The Canadian dollar opened at 79.53 cents US, up 0.45 cent after losing 0.66 cent yesterday as the Bank of Canada cut its policy interest rate by three-quarters of a percentage point while declaring the country is "entering a recession."

Crude oil is up $2.25 at US$44.32 a barrel on the New York Mercantile Exchange, as traders look ahead to an expected production-quota cut next week by the Organization of Petroleum Exporting Countries. Gold gained $16.90 to US$791.10 an ounce and copper was up two cents to US$1.4635 a pound.

U.S. stock futures moved higher as lawmakers agreed in principle to speed loans to the struggling carmakers, in an effort to preserve jobs and prop up the economy. However, resistance to the bailout remains, especially from laissez-faire Republicans.

In Canada, Prime Minister Stephen Harper said there will be no blank cheque for automakers and he wants to see the U.S. aid package before acting on the Detroit Three's plea for billions of dollars in help from Ottawa.

New York's Dow Jones industrial average lost 243 points yesterday after a 298-point gain on Monday. Toronto's S&P/TSX fell 170 points yesterday after starting the week with a 450-point rise.
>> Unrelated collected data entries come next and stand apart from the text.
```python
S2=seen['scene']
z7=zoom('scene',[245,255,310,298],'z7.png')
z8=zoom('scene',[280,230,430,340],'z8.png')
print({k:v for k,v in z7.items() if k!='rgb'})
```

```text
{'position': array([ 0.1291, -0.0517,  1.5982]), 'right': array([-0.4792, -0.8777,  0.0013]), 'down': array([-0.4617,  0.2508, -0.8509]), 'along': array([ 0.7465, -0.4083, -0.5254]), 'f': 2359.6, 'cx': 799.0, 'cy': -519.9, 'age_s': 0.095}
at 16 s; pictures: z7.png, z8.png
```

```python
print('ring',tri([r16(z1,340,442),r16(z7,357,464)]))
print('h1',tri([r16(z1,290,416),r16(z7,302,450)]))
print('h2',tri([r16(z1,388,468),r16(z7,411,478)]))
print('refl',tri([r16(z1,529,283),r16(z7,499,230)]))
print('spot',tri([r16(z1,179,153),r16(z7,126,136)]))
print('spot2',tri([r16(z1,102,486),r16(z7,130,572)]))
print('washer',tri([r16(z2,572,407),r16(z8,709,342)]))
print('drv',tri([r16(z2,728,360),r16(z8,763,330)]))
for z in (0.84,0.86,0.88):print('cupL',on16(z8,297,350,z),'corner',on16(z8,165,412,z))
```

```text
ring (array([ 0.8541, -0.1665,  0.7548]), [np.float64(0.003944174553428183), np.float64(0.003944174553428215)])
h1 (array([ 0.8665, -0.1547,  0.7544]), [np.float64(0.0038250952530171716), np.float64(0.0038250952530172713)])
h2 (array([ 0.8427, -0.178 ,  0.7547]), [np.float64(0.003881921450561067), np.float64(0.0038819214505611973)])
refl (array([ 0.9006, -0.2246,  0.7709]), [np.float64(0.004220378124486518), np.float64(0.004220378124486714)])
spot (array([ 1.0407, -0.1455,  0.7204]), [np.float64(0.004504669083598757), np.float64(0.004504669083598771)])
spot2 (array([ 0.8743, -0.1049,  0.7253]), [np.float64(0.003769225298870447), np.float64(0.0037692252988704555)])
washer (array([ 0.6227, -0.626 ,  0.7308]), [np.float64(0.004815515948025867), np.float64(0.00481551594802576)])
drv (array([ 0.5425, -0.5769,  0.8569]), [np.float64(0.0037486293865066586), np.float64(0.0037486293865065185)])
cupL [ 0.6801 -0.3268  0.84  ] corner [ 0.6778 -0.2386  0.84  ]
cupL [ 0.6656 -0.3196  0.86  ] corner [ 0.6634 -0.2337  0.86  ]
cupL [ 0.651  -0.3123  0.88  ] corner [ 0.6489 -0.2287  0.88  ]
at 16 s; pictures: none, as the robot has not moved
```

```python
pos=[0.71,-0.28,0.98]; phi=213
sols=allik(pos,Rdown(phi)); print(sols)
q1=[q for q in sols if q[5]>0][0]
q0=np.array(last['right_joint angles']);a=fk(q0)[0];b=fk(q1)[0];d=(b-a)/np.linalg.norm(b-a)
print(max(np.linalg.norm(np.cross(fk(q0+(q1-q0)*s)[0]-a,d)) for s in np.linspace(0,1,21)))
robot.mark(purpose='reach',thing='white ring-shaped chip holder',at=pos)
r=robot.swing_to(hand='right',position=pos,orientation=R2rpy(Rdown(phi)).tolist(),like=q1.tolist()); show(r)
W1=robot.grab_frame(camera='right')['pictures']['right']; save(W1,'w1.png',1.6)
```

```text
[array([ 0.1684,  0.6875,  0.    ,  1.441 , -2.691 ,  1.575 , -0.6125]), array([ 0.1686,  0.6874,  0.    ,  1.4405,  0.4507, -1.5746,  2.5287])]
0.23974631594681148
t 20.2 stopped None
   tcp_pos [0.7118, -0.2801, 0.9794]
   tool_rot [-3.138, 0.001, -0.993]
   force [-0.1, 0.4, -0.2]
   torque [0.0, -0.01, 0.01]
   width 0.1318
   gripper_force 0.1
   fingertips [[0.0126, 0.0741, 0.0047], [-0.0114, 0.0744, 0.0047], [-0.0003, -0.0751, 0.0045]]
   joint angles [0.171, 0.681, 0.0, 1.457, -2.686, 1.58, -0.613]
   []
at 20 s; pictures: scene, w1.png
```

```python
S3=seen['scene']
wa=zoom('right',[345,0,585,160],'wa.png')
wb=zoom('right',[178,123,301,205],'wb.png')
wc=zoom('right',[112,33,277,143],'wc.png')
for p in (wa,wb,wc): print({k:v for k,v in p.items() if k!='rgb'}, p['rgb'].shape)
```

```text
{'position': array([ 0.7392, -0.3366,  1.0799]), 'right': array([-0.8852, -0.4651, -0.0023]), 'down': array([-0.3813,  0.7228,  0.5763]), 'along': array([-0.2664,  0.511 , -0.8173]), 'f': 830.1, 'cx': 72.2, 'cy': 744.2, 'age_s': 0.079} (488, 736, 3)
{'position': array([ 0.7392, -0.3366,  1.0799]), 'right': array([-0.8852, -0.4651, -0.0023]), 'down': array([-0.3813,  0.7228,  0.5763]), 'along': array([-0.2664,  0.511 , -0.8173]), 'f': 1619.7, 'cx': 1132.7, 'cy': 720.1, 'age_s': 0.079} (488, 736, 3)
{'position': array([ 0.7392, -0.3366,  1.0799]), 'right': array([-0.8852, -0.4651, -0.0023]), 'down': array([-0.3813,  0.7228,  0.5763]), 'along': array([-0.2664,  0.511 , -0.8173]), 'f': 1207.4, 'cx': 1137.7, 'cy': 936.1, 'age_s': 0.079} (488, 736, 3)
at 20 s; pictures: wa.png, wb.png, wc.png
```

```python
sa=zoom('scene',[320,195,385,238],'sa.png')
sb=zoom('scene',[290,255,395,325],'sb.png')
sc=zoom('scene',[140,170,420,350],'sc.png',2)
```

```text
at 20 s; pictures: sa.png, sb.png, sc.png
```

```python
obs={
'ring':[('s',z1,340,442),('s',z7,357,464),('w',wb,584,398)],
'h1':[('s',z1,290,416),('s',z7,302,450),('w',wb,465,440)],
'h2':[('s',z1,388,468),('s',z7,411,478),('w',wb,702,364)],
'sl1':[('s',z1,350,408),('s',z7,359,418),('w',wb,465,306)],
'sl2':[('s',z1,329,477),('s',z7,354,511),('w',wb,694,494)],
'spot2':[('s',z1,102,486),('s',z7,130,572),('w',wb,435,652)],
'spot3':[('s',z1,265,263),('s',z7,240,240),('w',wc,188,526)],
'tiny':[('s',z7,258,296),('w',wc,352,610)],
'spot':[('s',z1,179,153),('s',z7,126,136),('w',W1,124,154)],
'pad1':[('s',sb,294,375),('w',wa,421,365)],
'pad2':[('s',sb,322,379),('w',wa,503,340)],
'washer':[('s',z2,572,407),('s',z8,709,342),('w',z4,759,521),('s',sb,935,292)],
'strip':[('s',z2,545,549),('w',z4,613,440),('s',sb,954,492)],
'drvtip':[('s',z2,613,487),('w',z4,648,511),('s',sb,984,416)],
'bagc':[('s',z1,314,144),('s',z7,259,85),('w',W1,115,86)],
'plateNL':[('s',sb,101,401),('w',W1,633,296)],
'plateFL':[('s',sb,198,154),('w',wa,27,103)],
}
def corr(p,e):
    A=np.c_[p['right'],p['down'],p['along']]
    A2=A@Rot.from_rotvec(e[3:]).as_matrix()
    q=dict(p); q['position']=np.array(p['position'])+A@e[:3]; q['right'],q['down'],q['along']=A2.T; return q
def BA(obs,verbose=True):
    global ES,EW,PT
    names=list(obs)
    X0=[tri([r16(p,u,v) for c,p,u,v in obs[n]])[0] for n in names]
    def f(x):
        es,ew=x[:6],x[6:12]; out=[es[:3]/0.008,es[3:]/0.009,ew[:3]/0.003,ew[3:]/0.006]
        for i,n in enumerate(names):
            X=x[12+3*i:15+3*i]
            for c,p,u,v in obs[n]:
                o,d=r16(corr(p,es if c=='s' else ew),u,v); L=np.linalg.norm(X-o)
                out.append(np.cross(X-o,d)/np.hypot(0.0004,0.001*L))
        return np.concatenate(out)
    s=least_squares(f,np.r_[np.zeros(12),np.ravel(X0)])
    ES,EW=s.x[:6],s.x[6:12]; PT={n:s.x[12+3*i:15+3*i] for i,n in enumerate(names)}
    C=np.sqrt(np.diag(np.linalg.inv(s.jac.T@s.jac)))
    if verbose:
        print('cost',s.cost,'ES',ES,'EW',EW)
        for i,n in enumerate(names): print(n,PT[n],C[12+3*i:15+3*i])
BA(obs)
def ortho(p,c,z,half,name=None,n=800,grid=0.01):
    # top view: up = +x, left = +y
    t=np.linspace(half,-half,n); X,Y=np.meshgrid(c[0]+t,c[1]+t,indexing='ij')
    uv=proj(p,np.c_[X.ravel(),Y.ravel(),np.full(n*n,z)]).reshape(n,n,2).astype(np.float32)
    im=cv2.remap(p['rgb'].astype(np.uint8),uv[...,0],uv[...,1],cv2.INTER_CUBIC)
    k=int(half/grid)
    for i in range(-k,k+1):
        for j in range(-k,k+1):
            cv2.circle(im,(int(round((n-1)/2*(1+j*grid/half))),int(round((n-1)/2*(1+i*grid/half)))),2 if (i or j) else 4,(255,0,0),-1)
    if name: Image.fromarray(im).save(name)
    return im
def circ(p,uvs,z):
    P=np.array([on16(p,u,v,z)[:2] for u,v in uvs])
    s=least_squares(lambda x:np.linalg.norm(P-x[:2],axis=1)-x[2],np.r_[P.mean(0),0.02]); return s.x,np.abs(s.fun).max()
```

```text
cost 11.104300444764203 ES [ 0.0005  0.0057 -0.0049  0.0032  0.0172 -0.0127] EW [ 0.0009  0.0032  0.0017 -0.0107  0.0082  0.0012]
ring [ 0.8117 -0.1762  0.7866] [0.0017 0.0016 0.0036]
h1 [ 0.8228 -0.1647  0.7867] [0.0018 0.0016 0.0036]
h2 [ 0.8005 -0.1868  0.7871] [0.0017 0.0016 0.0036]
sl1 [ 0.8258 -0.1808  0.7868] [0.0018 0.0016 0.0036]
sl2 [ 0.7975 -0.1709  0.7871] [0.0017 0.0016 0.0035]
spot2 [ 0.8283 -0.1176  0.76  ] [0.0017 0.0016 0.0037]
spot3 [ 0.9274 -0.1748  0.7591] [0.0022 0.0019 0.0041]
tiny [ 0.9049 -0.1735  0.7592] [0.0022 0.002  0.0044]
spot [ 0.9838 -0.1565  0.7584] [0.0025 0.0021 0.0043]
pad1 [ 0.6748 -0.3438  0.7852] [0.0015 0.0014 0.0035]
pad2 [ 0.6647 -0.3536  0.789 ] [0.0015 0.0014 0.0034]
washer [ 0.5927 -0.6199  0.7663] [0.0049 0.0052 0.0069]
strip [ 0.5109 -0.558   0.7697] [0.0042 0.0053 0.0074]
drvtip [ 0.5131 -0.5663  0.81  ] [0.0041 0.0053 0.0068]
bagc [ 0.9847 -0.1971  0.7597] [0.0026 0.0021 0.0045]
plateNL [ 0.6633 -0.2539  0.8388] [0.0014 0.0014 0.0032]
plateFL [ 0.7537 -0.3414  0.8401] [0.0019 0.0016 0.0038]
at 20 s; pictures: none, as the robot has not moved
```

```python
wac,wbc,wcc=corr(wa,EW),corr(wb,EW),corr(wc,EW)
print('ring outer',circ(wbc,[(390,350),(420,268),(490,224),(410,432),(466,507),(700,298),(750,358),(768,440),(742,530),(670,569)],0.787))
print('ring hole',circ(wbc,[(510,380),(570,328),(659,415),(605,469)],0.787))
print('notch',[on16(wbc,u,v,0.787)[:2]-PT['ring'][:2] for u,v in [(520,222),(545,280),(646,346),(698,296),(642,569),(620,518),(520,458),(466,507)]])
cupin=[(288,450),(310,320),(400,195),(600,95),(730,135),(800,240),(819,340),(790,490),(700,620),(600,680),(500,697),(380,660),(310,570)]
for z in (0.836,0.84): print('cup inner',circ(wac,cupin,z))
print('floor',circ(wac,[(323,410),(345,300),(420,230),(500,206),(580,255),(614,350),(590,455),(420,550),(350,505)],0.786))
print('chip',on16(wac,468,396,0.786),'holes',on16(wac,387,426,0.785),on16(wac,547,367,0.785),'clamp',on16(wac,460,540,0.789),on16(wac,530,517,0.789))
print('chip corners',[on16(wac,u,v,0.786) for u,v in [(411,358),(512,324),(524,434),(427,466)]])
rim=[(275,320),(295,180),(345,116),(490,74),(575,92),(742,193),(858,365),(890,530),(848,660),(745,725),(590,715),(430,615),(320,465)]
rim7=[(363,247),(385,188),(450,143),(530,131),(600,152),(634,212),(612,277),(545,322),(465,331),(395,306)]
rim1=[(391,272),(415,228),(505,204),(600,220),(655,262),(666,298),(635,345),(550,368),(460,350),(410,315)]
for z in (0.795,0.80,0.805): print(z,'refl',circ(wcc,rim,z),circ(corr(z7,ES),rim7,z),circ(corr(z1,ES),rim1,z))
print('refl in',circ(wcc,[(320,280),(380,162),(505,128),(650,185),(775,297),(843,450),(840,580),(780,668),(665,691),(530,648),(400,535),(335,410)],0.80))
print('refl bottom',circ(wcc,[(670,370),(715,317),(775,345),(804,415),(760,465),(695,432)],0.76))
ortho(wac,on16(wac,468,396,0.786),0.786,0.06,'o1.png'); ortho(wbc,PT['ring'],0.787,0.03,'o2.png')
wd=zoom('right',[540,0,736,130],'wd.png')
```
Overseas, Hong Kong's Hang Seng index closed up 5.6 per cent while Japan's Nikkei 225 added 3.2 per cent.

European bourses were shaky as traders cashed in on two days of solid gains. The FTSE-100 was down 0.1 per cent early in the afternoon in London, while Germany's DAX was down 0.5 per cent and the French CAC-40 was flat.

French stocks were hurt by a 2.7 per cent one-month drop in industrial output in October, pulled down by the car industry.